In a recent study, researchers at University College Cork found that participants who took a specific probiotic capsule daily for a month reported less stress and anxiety — and had lower levels of the stress hormone cortisol — when compared to those who took a placebo instead.
Ted Dinan, head of psychiatry at University College Cork (UCC), said the findings of the study are still preliminary and need to be confirmed in more people, but that it’s a promising start. While not a drastic change, the effect of the probiotic bacteria was noticeable enough to be of help to some individuals.
Participants performed better on memory tests that required them to pair objects together, such as a color and a number, and enjoyed lower stress levels with the probiotics as well. And this isn’t the first time UCC researchers observed this effect. They had conducted similar studies on mice, and Dinan enthusiastically noted that this study is one of the few examples where a probiotic acted the same way in humans as it did in rodents during preclinical trials .

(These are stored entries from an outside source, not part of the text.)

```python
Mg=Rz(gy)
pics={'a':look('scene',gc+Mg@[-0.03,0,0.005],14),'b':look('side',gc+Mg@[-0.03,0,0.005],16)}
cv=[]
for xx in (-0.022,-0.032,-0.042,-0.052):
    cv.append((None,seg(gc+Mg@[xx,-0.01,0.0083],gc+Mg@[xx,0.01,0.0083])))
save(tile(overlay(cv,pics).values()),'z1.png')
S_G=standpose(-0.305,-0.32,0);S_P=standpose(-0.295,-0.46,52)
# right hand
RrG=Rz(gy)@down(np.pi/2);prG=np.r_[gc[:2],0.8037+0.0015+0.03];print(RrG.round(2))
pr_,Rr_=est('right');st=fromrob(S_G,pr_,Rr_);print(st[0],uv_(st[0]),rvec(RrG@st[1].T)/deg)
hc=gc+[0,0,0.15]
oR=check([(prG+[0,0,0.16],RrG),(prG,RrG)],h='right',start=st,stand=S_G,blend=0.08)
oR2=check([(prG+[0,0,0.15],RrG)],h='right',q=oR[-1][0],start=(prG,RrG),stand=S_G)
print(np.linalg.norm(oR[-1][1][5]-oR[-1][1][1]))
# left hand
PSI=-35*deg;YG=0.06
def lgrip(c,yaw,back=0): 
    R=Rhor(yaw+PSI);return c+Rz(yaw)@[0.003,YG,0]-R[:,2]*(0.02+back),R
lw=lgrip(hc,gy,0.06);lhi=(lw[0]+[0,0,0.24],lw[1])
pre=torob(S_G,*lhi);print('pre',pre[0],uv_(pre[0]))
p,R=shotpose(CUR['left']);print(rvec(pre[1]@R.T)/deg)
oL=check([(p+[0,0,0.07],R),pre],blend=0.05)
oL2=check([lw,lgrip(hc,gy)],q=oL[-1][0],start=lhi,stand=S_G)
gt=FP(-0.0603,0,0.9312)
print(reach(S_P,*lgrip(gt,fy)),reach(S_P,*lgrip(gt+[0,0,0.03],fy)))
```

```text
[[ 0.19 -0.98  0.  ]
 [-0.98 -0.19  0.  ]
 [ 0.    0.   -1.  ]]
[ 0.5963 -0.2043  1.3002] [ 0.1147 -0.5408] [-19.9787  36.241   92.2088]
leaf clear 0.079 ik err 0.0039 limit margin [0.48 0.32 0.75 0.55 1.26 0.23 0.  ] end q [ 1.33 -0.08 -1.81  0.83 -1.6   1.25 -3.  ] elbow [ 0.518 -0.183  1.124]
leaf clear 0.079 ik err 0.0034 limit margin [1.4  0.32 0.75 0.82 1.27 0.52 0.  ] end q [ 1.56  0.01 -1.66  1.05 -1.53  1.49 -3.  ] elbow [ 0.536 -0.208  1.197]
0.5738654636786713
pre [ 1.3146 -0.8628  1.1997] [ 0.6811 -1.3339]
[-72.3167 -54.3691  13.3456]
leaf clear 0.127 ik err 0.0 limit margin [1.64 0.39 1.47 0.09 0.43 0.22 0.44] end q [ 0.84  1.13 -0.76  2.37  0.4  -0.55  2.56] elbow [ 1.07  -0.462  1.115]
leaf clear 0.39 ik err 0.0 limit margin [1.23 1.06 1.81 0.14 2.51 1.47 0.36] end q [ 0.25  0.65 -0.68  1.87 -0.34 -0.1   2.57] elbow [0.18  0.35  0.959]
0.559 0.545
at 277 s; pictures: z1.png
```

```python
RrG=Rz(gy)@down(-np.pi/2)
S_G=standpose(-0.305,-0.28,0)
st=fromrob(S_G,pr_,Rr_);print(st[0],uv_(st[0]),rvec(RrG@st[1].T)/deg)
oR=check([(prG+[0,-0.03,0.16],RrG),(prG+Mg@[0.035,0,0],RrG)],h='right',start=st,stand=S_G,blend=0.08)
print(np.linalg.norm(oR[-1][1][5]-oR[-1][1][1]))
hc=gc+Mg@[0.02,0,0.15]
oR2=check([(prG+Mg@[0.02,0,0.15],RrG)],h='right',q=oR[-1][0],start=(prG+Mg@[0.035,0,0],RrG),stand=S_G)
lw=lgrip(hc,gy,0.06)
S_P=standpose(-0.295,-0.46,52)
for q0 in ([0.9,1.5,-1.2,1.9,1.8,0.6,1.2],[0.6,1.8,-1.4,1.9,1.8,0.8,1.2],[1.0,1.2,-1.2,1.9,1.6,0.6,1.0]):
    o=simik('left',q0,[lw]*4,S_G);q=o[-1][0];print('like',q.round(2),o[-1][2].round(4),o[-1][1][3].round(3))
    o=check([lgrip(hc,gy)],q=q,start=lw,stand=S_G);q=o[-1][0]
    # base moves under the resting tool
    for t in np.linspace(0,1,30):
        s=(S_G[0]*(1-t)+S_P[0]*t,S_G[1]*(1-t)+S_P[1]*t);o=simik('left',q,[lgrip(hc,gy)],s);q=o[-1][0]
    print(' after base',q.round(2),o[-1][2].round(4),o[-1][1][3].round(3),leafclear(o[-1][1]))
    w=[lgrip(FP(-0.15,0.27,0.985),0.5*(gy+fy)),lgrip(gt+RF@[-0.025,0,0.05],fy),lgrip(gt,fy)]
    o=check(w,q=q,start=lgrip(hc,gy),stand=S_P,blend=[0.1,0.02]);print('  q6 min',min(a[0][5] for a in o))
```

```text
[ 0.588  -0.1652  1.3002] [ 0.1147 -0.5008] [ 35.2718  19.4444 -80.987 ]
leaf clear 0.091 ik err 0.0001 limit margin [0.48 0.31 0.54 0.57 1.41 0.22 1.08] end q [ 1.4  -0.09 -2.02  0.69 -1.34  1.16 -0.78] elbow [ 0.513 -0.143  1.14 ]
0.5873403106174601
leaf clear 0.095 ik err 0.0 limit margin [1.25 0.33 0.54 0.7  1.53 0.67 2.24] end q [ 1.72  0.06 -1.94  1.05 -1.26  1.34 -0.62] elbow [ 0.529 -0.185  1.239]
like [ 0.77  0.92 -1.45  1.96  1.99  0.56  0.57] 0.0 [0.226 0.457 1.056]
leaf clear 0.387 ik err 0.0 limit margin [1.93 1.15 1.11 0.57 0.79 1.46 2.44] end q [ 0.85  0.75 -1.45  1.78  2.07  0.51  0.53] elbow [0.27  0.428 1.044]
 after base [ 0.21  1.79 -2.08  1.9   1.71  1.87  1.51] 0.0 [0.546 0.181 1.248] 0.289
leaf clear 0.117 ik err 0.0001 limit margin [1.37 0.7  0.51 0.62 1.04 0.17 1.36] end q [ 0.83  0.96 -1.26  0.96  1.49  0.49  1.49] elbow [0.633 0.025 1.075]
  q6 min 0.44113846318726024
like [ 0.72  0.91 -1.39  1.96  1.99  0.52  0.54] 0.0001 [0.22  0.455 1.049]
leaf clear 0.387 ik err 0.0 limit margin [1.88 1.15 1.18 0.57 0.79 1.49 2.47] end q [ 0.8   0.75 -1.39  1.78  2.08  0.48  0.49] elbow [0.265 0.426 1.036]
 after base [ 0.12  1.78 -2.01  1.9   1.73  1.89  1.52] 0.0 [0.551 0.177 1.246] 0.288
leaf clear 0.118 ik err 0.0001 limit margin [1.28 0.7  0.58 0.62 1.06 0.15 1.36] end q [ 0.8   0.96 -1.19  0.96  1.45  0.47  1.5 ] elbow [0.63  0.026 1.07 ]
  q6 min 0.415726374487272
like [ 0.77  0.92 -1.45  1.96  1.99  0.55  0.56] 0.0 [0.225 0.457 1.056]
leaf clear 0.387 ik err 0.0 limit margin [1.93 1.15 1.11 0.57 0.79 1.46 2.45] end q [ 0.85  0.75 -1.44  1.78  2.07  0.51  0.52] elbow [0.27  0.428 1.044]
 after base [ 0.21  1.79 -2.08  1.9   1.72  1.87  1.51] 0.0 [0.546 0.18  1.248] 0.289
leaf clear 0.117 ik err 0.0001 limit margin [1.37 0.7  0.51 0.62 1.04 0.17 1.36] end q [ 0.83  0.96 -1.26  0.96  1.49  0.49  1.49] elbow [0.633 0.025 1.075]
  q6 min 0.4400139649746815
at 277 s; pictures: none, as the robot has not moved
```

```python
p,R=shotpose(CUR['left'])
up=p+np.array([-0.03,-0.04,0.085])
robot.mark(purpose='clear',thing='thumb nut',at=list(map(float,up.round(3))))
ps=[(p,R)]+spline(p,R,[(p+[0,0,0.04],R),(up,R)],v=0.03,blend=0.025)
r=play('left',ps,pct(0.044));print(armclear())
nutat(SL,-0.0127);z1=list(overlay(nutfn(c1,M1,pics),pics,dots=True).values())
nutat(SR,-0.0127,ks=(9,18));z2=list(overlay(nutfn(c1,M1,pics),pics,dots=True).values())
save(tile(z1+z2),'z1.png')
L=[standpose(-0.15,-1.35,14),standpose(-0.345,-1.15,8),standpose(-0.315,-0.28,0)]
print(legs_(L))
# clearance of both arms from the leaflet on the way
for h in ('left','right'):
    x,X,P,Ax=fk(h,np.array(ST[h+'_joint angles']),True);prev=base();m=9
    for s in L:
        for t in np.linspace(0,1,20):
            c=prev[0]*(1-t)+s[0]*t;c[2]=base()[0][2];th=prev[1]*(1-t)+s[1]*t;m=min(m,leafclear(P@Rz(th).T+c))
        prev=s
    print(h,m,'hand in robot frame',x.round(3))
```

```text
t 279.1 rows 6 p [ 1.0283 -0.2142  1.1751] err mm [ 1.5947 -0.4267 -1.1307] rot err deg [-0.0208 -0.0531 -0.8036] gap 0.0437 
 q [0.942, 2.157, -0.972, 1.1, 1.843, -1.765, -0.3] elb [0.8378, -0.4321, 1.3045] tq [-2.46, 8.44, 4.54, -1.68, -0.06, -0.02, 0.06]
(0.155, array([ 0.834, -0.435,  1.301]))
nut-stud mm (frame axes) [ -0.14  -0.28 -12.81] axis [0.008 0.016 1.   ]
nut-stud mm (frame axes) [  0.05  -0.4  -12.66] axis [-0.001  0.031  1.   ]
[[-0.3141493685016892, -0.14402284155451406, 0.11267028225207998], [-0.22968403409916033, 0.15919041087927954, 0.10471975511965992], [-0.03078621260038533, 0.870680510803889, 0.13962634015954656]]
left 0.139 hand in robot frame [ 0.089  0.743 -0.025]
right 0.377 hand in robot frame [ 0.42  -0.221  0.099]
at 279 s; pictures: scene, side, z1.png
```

The live bacteria being studied is a harmless strain known as Bifidobacterium longum 1714 (B longum). One possibility here is that the substances released by B longum activate the vagus nerve, which connects the gut to the brain.
For now, the science isn’t fully understood, but Dinan still hopes to see a major advance in neuroscience and psychiatry soon. What’s more, he’s optimistic that within the next five years, there will be a probiotic on the market that can effectively treat mild anxiety and depression without the side effects that come with powerful medications. This is big news for anyone who suffers from these conditions!